Google menace désormais de retenir les informations des éditeurs de presse californiens sur ses plateformes numériques. Le géant de la recherche affirme qu'il est obligé de prendre cette mesure drastique en réponse à l'attente de la California Journalism Preservation Act (CJPA).

Le contenu des éditeurs de presse californiens peut avoir une portée et une visibilité limitées

Jaffer Zaidi, vice-président des partenariats mondiaux en matière d'information chez Google, a mentionné dans un article de blog détaillé que la société pourrait réduire considérablement le contenu en provenance de Californie,

« Si elle est adoptée, la CJPA pourrait entraîner des changements importants dans les services que nous pouvons offrir aux Californiens et dans le trafic que nous pouvons fournir aux éditeurs californiens. »

Il a indiqué que pendant la phase de test, Google pourrait commencer à supprimer les liens des sites d'information californiens sur ses plateformes en ligne,

« Le processus de test implique la suppression des liens vers des sites d'information californiens, potentiellement couverts par la CJPA, afin de mesurer l'impact de la législation sur notre expérience produit. »

Comme si ce n'était pas assez menaçant, Zaidi aurait même indiqué que Google « suspendrait tout investissement supplémentaire dans l'écosystème de l'information californien ». Il faisait peut-être référence à plusieurs programmes de Google News impliquant des accords de produits et de licence pour les agences de presse. Inutile de dire qu’il a laissé entendre que Google cesserait de proposer de tels programmes aux médias et aux éditeurs basés en Californie.
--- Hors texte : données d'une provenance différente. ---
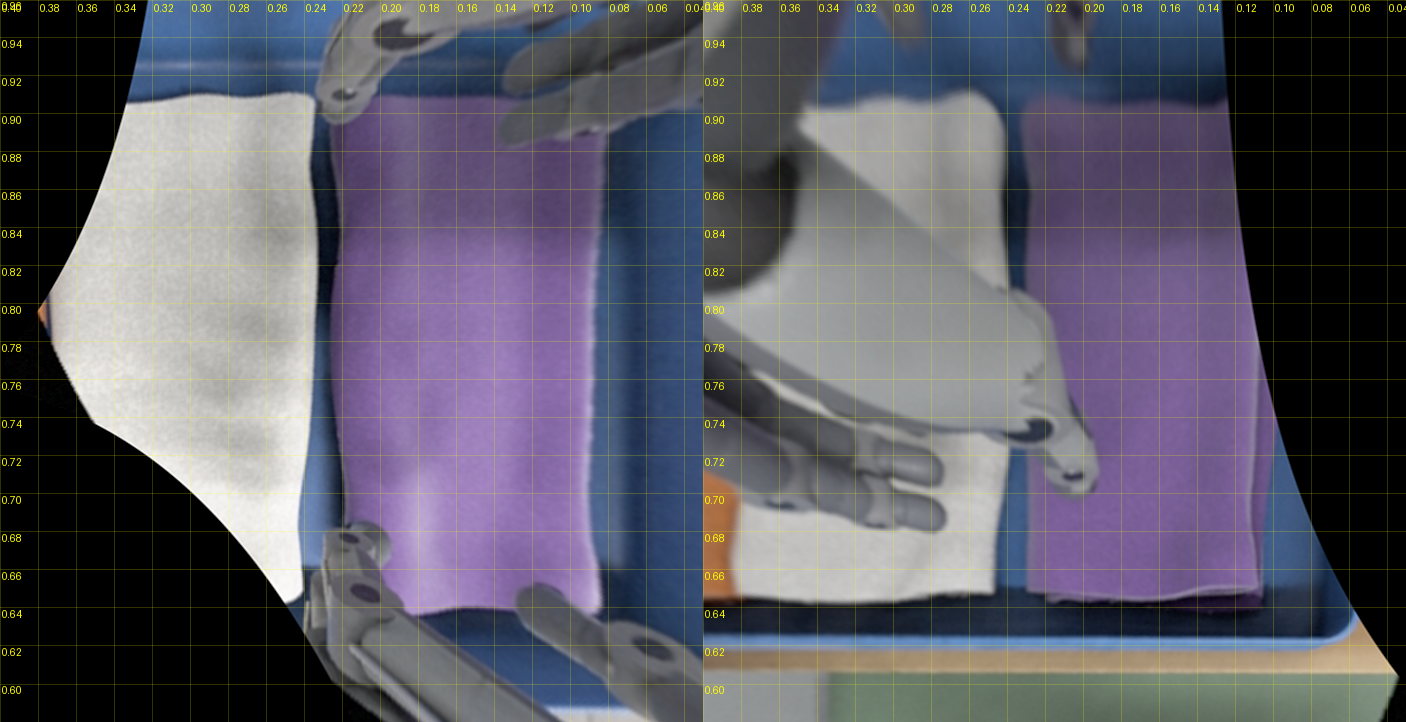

Google est contrarié par la loi californienne sur la préservation du journalisme (CJPA). Les partisans de la loi affirment que les grandes entreprises de technologie et de médias sociaux, notamment Google, Facebook, Microsoft et d’autres, empochent une part bien plus importante de leurs revenus grâce à la publicité en ligne. En d’autres termes, les partisans soutiennent que les géants de la technologie négligent les éditeurs.

Selon un rapport de l’Electronic Frontier Foundation (EEF), les géants de la technologie gagnent 50 cents sur chaque dollar généré par les frais. Pendant ce temps, les abonnements sont soumis à des commissions sur les magasins d’applications, communément appelées taxe Google et taxe Apple. Cela laisse très peu de place aux véritables créateurs de contenu, affirment certains experts.

Pourquoi Google menace-t-il de boycotter les contenus californiens ?

Il est intéressant de noter que Google n'héberge pas d'annonces sur Google Actualités. Cependant, il est possible que la collecte de liens vers des actualités et des contenus connexes, ainsi que la conservation du contenu, profitent à la grande plate-forme technologique à une échelle beaucoup plus grande que les éditeurs eux-mêmes.

Plusieurs partisans de la CJPA soutiennent que la loi est davantage un outil de levier. Si ce n’est pas définitif, cela pourrait au moins être une monnaie d’échange pour les éditeurs contre des géants comme Google et Meta.

Google menace actuellement les éditeurs de presse basés en Californie. Il va sans dire que ce n’est pas la première fois que l’entreprise le fait. De plus, ce n’est pas le premier groupe de journalistes et d’éditeurs que Google menace de jouer au ballon ou de risquer de perdre son audience.

Google a menacé de se retirer d'Espagne en 2014, mais a dû y revenir en 2022. Même les éditeurs australiens ont dû lutter contre le géant de la recherche en utilisant le Code de négociation des médias d'information. Google est régulièrement en conflit avec des maisons d'édition de médias de masse et des journalistes de plusieurs pays, notamment les États-Unis, le Canada, l'Allemagne, la France et bien d'autres encore. Il est important de voir comment les Californiens résilients réagissent.